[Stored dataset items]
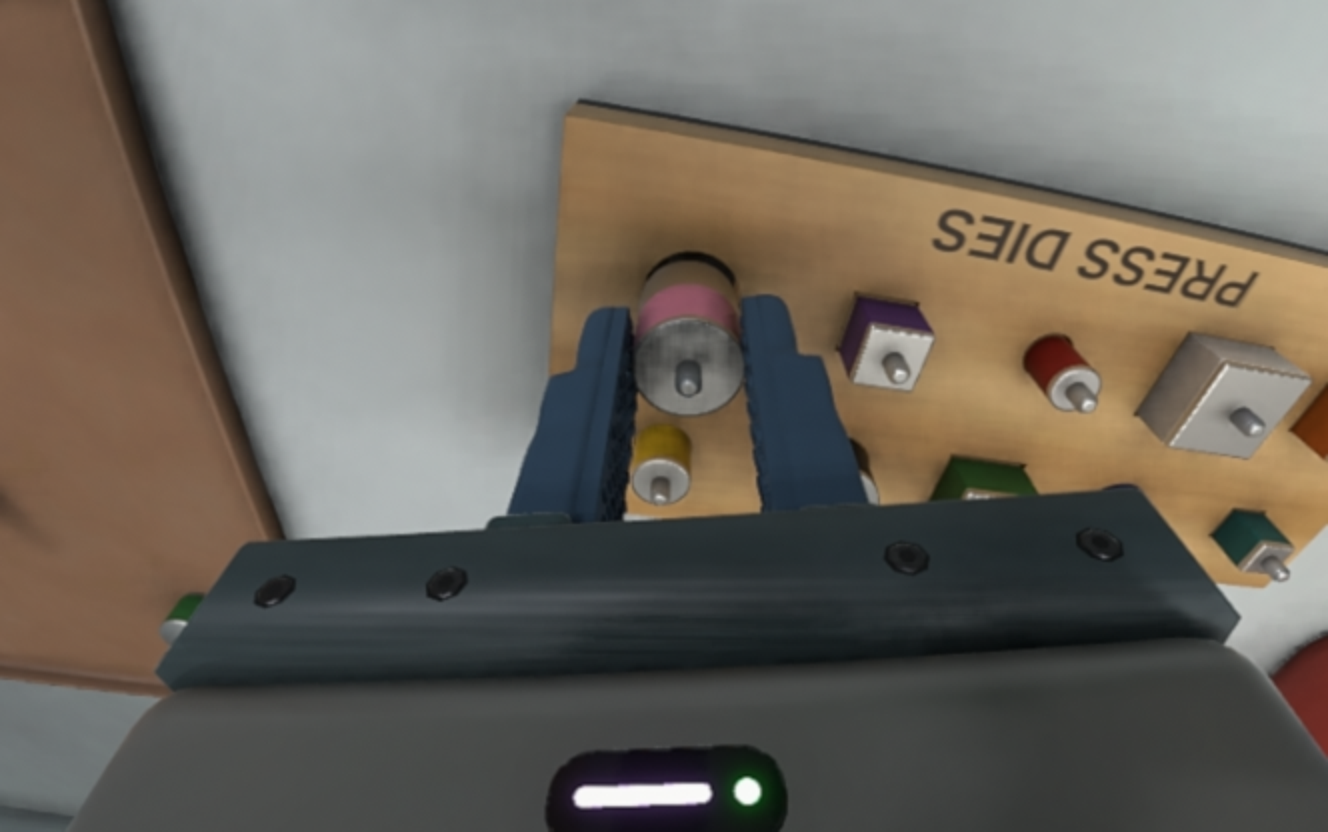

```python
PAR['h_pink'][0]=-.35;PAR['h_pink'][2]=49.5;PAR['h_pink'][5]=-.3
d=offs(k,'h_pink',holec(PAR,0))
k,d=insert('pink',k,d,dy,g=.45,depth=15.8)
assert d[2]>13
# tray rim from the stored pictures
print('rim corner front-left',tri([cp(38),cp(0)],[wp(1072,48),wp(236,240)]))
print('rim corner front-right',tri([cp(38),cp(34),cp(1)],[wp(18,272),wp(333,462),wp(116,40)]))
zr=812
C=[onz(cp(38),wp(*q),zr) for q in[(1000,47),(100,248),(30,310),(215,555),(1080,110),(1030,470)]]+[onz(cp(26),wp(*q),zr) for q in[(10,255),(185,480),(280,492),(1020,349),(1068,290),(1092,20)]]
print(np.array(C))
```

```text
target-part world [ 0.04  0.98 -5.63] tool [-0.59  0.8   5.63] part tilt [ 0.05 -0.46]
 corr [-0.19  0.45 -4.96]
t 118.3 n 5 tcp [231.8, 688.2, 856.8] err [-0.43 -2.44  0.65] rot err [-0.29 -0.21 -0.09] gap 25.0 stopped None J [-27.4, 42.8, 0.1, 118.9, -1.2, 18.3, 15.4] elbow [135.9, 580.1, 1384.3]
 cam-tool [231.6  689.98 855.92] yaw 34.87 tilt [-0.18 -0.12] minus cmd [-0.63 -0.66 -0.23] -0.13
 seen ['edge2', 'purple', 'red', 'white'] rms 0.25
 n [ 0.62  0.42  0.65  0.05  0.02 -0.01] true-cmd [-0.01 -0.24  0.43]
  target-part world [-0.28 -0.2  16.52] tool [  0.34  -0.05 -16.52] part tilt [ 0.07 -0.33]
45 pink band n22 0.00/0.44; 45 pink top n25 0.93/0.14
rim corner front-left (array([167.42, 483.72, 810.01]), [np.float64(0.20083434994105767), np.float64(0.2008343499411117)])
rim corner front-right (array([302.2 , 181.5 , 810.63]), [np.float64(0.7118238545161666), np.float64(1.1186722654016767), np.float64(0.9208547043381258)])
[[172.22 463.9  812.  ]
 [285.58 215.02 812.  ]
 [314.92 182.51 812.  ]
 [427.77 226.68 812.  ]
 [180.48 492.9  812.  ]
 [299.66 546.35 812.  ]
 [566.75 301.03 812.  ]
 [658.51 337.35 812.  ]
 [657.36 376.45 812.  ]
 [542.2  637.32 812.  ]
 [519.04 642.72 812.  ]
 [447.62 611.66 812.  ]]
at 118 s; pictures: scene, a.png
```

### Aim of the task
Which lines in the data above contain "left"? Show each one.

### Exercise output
print('rim corner front-left',tri([cp(38),cp(0)],[wp(1072,48),wp(236,240)]))
rim corner front-left (array([167.42, 483.72, 810.01]), [np.float64(0.20083434994105767), np.float64(0.2008343499411117)])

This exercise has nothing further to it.